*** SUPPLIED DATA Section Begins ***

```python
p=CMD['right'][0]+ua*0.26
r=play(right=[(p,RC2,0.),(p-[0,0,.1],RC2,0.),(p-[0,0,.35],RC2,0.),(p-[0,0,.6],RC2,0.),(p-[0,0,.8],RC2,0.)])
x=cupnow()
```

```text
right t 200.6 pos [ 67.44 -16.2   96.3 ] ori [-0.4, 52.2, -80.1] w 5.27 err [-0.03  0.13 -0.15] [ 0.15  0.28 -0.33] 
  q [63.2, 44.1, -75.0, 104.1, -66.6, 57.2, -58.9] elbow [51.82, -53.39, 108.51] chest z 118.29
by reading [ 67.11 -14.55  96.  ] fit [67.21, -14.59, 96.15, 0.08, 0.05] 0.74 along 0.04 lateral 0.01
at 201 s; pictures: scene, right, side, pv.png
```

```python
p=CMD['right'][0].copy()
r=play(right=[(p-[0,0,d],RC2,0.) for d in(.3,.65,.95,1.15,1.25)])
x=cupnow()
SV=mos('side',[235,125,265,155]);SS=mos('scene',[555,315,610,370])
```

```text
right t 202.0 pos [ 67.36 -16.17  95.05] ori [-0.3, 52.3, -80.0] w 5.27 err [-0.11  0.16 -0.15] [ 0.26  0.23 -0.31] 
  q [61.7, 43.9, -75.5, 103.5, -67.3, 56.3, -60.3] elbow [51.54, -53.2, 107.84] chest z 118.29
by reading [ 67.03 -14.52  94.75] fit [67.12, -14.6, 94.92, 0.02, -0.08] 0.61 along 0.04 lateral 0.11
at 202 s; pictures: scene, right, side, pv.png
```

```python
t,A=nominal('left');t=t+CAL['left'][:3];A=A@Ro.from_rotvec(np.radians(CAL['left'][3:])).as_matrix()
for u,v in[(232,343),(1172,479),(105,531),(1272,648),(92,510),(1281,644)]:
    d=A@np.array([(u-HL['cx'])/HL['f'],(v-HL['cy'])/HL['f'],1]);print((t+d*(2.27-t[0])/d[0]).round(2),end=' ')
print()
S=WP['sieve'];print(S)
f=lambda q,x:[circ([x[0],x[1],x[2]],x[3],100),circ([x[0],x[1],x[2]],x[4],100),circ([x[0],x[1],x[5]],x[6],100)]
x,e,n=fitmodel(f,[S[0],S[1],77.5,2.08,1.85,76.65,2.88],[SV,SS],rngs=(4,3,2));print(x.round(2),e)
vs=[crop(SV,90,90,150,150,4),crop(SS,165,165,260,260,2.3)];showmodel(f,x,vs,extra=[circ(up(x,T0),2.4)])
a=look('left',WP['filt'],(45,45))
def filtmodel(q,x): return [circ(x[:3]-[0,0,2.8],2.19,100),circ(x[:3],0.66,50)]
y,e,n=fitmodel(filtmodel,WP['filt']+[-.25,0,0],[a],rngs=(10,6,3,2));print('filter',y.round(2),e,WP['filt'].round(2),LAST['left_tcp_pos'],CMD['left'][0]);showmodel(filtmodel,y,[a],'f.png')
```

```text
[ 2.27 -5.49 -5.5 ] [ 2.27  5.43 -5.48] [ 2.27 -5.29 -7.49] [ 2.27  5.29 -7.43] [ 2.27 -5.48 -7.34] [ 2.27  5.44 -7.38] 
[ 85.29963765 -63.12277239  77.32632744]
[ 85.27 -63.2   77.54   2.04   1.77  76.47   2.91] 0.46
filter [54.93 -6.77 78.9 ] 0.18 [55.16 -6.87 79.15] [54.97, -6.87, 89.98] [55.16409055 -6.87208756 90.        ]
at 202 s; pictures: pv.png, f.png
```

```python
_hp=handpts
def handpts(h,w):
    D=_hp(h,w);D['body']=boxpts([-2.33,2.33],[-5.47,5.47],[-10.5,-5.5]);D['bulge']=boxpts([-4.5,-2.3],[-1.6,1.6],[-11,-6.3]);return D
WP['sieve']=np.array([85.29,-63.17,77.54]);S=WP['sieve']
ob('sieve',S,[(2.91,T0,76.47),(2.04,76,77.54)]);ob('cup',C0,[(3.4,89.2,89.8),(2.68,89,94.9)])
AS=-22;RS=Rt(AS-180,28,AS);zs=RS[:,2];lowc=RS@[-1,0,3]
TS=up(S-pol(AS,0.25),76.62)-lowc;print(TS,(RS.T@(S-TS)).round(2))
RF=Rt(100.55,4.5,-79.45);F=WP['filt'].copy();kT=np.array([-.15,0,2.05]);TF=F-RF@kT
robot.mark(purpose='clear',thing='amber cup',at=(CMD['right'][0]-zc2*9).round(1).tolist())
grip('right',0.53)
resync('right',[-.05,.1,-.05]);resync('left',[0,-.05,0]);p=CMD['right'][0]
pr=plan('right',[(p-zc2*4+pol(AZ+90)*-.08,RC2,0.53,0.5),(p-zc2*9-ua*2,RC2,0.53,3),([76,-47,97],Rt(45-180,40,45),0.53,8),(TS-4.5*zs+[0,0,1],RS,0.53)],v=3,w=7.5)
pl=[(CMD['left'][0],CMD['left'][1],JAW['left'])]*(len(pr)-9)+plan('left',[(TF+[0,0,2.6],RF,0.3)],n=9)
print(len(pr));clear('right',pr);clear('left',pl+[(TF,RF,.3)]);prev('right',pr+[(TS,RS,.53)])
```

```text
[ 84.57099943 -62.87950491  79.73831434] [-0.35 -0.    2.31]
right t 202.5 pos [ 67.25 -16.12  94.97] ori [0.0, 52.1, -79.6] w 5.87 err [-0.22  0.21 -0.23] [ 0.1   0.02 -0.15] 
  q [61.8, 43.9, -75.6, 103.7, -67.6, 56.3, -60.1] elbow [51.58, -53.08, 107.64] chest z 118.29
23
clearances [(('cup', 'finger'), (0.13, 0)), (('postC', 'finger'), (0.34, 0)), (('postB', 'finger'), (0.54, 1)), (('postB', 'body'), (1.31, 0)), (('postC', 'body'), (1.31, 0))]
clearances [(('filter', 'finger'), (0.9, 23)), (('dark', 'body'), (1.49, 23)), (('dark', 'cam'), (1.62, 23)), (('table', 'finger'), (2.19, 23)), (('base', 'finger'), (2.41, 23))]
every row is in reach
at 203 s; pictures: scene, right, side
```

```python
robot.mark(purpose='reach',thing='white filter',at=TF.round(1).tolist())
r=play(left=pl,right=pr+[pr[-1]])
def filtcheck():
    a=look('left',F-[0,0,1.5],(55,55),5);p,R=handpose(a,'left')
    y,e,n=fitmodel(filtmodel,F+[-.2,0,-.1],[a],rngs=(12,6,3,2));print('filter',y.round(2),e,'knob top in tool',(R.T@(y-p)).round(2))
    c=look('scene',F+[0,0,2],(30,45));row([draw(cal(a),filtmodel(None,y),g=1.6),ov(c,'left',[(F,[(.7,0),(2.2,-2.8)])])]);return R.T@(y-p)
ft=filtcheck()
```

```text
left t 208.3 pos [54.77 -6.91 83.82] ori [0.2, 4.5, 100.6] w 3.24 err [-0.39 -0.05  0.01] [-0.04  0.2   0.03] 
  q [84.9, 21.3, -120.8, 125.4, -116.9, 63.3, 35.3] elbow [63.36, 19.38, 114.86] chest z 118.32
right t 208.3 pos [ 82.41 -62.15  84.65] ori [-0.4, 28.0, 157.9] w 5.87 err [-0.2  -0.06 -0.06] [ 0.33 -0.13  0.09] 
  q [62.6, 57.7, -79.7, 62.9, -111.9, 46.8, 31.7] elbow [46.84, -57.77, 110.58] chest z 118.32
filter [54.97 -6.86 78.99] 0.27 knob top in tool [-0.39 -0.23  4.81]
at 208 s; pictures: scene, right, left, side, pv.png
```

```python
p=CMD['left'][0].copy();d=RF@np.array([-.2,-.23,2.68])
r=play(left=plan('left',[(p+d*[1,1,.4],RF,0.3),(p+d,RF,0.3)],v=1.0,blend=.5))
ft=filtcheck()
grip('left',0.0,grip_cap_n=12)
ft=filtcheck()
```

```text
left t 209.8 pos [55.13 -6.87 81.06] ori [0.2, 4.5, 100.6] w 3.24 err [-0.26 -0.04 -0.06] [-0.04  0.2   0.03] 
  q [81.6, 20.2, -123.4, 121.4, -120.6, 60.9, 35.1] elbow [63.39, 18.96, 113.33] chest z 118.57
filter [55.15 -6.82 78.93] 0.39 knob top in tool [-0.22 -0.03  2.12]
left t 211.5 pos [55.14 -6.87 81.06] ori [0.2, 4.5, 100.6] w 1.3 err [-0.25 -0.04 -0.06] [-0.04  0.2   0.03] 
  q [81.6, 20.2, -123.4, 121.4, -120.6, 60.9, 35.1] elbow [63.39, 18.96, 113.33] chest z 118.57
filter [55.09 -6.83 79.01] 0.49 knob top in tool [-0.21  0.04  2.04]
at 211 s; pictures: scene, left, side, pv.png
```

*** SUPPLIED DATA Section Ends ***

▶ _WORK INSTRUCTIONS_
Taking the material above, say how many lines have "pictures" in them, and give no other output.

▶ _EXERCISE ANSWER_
6